Federal Minister of Transport
- In office 7 July 1972 – 7 May 1974
- Preceded by: Georg Leber
- Succeeded by: Kurt Gscheidle

Federal Minister of Post and Telecommunications
- In office 7 July 1972 – 15 December 1972
- Preceded by: Georg Leber
- Succeeded by: Horst Ehmke

Federal Minister of Urban Development and Housing
- In office 1 December 1966 – 15 December 1972
- Preceded by: Bruno Heck
- Succeeded by: Hans-Jochen Vogel

Personal details
- Born: 20 January 1910 Kiel, Prussia, German Reich
- Died: 5 June 1980 (aged 70) Bad Honnef, West Germany
- Political party: Social Democratic Party of Germany (SPD)

= Lauritz Lauritzen =

German politician (1910–1980)

Lauritz Lauritzen (20 January 1910 – 5 June 1980) was a German politician of the Social Democratic Party of Germany (SPD). He was born in Kiel and died in Bad Honnef.

==Life and career==
Lauritzen studied Law at the universities of Freiburg and Kiel and earned a doctorate (Dr. iur, equivalent to S.J.D.). After working as a high ranking civil servant at the Ministry of the Interior of the German Federal State of Lower Saxony, Lauritzen became mayor of Kassel. In 1963 he joined the Hessian government as Minister of Justice and Federal Affairs. A possible candidacy as Minister President of Hesse, was obstructed by an affair concerning donations to a football club.

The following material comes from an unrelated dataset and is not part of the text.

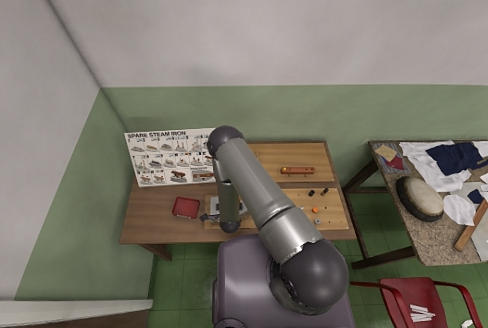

After the election to the Bundestag in 1966, Chancellor Kurt Georg Kiesinger appointed Lauritzen as Federal Minister of Housing and Urban Development. After the election of 1969, the name of the ministry was changed to Ministry of Urban Development and Housing. On 7 July 1972, Lauritzen additionally became head of the Ministries of Transport and of Post and Telecommunication. From 15 December 1972 on, he headed only the Ministry of Transport. His predecessor at the Transport Ministry, Georg Leber, triggered press and public opposition by implementing a blanket 100 km/h speed limit on major roads, but not on Autobahnen. In support of his predecessor's action, Lauritzen in August 1972 repeated his conviction that speed limits served the cause of traffic safety. During the 1973 oil crisis Lauritzen took the opportunity to implement a general speed limit of 100 km/h (subsequently withdrawn) on German autobahns. He left the cabinet on 7 May 1974 upon the resignation of Chancellor Willy Brandt.